Are you interested in working with a surrogate partner but aren’t sure how to bring it up with your therapist? You’re not alone in feeling uncertain as to how to broach these topics — talking about sexual challenges can feel really vulnerable! Here’s a guide to discussing surrogate partner therapy with your therapist.
1. Build a trusting relationship with your therapistThe first and most important step is to establish a supportive relationship with your therapist, which usually takes time. Some therapists have concerns or confusions about surrogate partner therapy, and some have never heard of it at all.
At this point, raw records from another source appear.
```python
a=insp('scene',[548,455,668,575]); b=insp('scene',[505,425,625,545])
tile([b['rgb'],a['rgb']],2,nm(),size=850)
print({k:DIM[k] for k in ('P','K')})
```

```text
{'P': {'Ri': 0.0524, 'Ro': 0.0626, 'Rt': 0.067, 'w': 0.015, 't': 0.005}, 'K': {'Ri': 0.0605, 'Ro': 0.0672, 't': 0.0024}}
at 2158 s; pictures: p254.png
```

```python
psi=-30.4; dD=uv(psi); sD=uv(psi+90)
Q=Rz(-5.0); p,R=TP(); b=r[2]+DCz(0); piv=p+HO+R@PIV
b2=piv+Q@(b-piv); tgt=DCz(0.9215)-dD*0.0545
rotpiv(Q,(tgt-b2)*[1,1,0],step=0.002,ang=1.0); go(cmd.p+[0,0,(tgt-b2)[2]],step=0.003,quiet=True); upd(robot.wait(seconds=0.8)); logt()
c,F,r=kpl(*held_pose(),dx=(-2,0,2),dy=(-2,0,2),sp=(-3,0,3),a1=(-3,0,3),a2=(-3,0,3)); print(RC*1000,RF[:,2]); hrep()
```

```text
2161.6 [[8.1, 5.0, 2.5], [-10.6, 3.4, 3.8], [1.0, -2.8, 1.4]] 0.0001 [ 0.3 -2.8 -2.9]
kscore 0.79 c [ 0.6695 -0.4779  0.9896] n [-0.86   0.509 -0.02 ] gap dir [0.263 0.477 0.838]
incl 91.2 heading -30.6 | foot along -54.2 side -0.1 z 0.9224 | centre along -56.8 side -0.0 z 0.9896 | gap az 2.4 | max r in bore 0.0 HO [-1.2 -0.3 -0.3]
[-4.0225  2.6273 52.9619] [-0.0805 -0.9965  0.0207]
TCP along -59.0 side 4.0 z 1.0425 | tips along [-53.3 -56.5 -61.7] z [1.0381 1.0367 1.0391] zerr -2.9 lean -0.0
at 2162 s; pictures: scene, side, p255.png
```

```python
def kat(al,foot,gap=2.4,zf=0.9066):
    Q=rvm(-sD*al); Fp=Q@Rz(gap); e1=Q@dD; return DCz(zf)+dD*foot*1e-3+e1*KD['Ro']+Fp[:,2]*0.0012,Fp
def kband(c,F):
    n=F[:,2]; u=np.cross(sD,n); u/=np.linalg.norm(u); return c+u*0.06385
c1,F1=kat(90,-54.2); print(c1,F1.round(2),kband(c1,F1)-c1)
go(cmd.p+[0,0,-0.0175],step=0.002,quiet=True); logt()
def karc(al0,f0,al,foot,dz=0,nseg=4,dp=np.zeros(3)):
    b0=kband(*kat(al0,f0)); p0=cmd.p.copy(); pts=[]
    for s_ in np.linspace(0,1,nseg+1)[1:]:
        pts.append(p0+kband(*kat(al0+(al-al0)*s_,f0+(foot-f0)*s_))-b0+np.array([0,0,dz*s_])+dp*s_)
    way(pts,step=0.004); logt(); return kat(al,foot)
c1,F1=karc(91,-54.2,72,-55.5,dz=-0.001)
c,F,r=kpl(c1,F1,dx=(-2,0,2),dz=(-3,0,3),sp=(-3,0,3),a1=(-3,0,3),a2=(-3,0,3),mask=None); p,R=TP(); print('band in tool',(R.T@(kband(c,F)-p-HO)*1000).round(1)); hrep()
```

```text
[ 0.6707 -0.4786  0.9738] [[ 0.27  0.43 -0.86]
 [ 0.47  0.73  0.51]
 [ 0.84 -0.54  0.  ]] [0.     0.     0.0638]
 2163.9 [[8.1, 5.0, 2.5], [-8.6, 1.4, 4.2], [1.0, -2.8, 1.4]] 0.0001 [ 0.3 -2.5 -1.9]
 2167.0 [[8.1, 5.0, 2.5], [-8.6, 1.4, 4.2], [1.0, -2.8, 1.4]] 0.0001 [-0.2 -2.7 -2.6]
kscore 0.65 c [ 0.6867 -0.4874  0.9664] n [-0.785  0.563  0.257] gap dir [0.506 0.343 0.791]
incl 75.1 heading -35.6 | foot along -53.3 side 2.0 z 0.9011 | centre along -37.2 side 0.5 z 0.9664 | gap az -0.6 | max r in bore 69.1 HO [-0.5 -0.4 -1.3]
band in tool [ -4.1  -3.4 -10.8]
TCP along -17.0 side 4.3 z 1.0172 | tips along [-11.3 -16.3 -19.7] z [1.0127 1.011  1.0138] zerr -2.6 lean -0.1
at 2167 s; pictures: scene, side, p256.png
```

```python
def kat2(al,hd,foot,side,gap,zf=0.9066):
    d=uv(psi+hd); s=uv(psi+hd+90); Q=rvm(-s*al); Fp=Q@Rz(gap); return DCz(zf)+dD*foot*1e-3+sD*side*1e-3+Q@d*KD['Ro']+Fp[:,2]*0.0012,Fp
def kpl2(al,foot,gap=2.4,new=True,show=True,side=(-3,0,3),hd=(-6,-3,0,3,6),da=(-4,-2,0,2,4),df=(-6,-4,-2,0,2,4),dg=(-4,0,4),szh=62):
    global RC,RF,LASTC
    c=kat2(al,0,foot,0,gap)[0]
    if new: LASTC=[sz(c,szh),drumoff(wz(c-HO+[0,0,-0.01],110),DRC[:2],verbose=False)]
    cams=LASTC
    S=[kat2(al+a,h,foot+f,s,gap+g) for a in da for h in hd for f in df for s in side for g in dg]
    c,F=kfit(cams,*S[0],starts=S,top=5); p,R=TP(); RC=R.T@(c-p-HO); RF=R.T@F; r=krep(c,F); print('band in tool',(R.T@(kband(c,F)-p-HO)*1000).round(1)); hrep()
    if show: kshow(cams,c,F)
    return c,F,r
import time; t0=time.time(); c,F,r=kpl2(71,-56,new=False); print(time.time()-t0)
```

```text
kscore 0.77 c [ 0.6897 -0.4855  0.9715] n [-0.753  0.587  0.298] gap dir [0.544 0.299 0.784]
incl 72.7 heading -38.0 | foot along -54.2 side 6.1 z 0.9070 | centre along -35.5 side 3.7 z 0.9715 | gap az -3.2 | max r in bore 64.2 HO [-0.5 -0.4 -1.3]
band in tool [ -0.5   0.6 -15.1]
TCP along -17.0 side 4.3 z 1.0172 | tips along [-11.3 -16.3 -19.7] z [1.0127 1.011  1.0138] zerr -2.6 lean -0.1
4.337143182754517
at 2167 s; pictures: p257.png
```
If a new client comes into their very first session asking the therapist to collaborate on this unfamiliar sexual healing modality, it may raise their suspicions: is this safe for the client, is it legal, am I allowed to collaborate on a case like this given the licensing board’s regulations? Take the time to get to know your therapist and allow them to get to know you. It may feel vulnerable, but share your sexual challenges, concerns, and history with them; they’ll definitely need to be able to talk about these topics with you once we begin surrogate partner therapy.
2. Tell your therapist you’re interested in surrogate partner therapy
Once you feel comfortable with your therapist and the two of you have discussed your sexual concerns, the next step is to tell them you’re looking into surrogate partner therapy. Ask your therapist if they’re familiar with surrogate partner therapy and what their opinion about it is. If they’re familiar with it, tell them why you think it would be a good fit for you and ask if they agree. If they’re not, they’ll probably want to do some research. It may take several sessions to discuss this topic, and that’s okay – surrogate partner therapy is a big commitment, so it’s good to take your time making a decision.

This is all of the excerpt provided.